In the 2017–18 season of the game show På spåret broadcast on SVT, she participated along with Gunnar Bolin, placing second. In 2021, along with David Sundin she hosted the movie awards Guldbaggegalan.

In 2023, she presented the reality dating show Bachelor, which was broadcast on Sjuan.

Amie Bramme Sey hosted the annual music award Grammisgalan three times in a row. First in 2021 along with Johanna Nordström, in 2022 with Sofia Dalén and in 2023 along with Pelle Almqvist.
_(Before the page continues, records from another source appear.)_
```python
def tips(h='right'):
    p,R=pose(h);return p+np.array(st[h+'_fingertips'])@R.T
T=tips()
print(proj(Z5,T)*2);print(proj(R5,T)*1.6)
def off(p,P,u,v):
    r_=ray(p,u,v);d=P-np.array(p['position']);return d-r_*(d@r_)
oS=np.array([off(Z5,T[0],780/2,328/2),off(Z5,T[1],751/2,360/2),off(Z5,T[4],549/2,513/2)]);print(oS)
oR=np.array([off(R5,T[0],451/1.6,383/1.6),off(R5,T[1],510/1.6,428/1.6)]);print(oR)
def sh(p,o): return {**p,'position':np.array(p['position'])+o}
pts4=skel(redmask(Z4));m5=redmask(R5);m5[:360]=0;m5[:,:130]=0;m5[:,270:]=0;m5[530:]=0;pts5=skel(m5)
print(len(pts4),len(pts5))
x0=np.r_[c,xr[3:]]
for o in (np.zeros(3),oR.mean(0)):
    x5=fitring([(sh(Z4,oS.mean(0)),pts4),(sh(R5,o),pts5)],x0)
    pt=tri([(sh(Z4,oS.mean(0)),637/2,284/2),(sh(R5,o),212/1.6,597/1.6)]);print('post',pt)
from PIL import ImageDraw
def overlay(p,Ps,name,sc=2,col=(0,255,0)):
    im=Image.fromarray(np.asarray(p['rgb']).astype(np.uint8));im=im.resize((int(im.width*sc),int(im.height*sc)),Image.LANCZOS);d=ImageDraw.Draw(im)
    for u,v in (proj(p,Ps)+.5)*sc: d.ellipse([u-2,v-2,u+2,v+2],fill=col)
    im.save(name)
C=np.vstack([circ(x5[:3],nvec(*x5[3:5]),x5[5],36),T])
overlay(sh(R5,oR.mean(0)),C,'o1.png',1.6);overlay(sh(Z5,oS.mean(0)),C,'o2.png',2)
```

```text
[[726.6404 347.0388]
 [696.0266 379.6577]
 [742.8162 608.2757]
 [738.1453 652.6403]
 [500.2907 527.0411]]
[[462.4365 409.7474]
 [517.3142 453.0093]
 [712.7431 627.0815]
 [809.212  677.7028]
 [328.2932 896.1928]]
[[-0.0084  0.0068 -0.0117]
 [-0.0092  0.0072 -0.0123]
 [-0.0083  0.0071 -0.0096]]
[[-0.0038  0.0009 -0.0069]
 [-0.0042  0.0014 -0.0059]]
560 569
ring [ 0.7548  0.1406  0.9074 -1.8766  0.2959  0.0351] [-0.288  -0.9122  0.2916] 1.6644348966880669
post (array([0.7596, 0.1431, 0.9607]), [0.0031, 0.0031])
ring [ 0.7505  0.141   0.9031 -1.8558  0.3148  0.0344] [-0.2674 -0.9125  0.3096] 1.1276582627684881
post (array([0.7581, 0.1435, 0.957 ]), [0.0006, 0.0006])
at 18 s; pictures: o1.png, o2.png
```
During Idol 2023 she was a co-presenter of the show along with Pär Lernström. The show was broadcast on TV4.

Ahead of Idol 2024 Bramme Sey was replaced by Mauri Hermundsson as co-presenter. In December 2024, she was a ”travelling reporter” for Musikhjälpen, travelling to Sierra Leone to report about what can be done to help people there. Amie Bramme Sey and her cousin has the podcast ”Raseriet” together. In the podcast the duo talks about human rights and equality.

In 2025, Amie Bramme Sey takes part as a contestant in the third season of ”Förrädarna”, the Swedish version of The Traitors which is broadcast on TV4.

Amie Bramme Sey have one child, a daughter born in 2017. She and the childs father parted ways in 2022. Since 2023, she is in a relationship with Paradise Hotel contestant Oliver Strige.